European Medecine Agency (EMA)
7 Westferry Circus . Canary Wharf .
London E14 4HB
Tel +44 (0)20 7418 8400 . Fax +44 (0)20 7418 8416
The European Medicines Agency (EMA) is a decentralised body of the European Union, located in London. Its main responsibility is the protection and promotion of public and animal health, through the evaluation and supervision of medicines for human and veterinary use.
- The Agency is responsible for the scientific evaluation of applications for European marketing authorisations for both human and veterinary medicines (centralised procedure). Under the centralised procedure, companies submit a single marketing-authorisation application to the Agency. Once granted by the European Commission, a centralised (or ‘Community’) marketing authorisation is valid in all European Union (EU) and EEA-EFTA states (Iceland, Liechtenstein and Norway).
- All medicines for human and animal use derived from biotechnology and other high-tech processes must be approved via the centralised procedure. The same applies to all advanced-therapy medicines and human medicines intended for the treatment of HIV/AIDS, cancer, diabetes, neurodegenerative diseases, auto-immune and other immune dysfunctions, and viral diseases, as well as to all designated orphan medicines intended for the treatment of rare diseases. Similarly, all veterinary medicines intended for use as performance enhancers in order to promote the growth of treated animals or to increase yields from treated animals have to go through the centralised procedure.
- For medicines that do not fall under any of the above-mentioned categories, companies can submit an application for a centralised marketing authorisation to the Agency, provided the medicine constitutes a significant therapeutic, scientific or technical innovation, or is in any other respect in the interest of patient or animal health.
- The Agency constantly monitors the safety of medicines through a pharmacovigilance network, and takes appropriate actions if adverse drug reaction reports suggest that the benefit-risk balance of a medicine has changed since it was authorised. For veterinary medicines, the Agency has the responsibility to establish safe limits for medicinal residues in food of animal origin.

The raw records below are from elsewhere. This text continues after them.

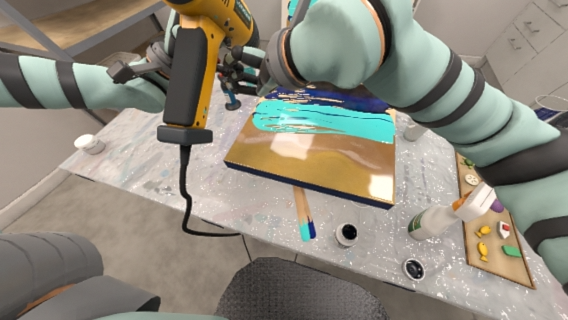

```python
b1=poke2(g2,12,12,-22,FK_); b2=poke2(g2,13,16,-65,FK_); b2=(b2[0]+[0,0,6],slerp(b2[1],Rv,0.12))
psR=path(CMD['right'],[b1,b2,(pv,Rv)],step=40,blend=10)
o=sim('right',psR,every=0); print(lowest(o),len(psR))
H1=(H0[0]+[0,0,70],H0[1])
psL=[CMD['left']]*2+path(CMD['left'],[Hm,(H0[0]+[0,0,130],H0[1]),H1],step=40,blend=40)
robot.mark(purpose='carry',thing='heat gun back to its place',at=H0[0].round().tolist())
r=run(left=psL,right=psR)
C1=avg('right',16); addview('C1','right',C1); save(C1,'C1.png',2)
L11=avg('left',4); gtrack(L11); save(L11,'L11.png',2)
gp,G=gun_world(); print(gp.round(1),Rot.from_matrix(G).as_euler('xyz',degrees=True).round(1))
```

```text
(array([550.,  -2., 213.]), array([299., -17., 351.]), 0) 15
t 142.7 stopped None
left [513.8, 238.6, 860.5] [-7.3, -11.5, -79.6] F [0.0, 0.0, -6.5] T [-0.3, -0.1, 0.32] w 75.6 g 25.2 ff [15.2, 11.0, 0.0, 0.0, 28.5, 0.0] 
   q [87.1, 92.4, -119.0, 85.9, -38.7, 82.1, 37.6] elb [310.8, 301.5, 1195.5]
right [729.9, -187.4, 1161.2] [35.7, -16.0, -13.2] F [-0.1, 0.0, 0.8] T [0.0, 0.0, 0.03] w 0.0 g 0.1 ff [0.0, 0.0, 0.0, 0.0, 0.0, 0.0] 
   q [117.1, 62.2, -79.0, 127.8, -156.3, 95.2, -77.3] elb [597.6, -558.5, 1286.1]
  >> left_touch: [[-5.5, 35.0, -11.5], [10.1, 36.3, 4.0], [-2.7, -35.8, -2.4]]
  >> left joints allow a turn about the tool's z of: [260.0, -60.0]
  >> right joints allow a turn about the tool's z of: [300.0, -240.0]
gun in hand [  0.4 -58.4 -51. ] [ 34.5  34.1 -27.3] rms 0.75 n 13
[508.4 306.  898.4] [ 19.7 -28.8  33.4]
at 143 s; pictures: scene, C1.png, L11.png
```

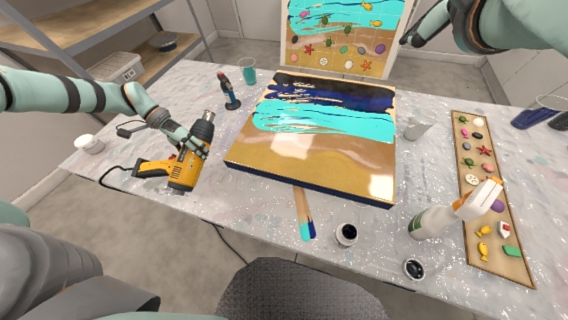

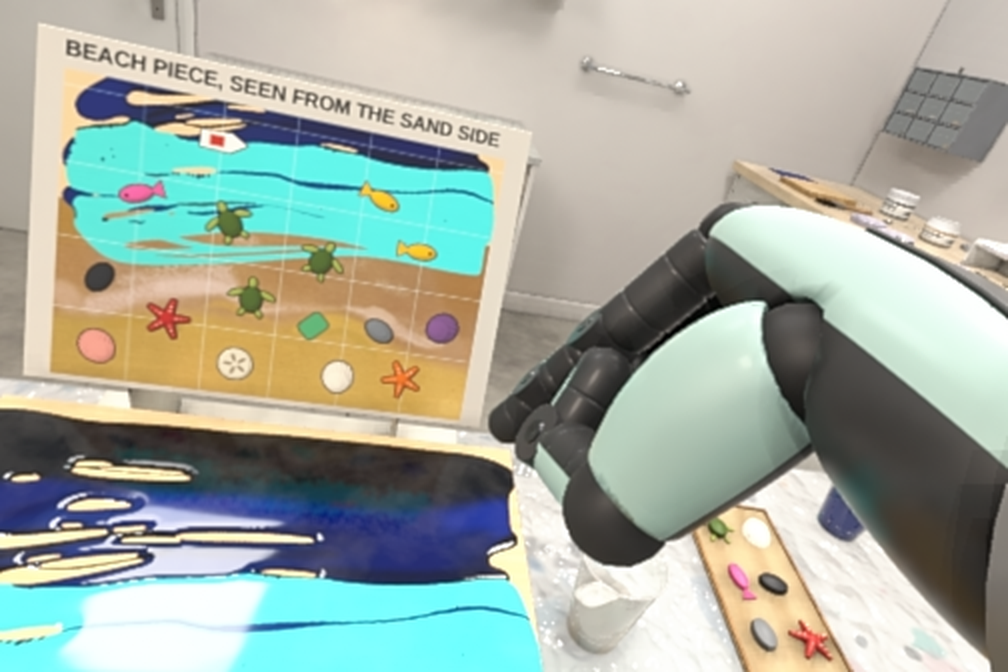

- The Agency also plays a role in stimulating innovation and research in the pharmaceutical sector. The Agency gives scientific advice and other assistance to companies for the development of new medicines. It publishes guidelines on quality-, safety- and efficacy-testing requirements. A dedicated SME Office, established in 2005, provides special assistance to small and medium-sized enterprises.
- Six scientific committees, composed of members of all EU and EEA-EFTA states, some including patients’ and doctors’ representatives, conduct the main scientific work of the Agency: the Committee for Medicinal Products for Human Use (CHMP), the Committee for Medicinal Products for Veterinary Use (CVMP), the Committee for Orphan Medicinal Products (COMP), the Committee on Herbal Medicinal Products (HMPC), the Paediatric Committee (PDCO) and the Committee for Advanced Therapies (CAT).
- The Agency works with a network of over 4,500 ’[European experts’->http://www.ema.europa.eu/ema/index.jsp?curl=pages/about_us/general/general_content_000105.jsp&mid=WC0b01ac0580028c32] who serve as members of the Agency’s scientific committees, working parties or scientific assessment teams. These experts are made available to the Agency by the national competent authorities of the EU and EFTA states.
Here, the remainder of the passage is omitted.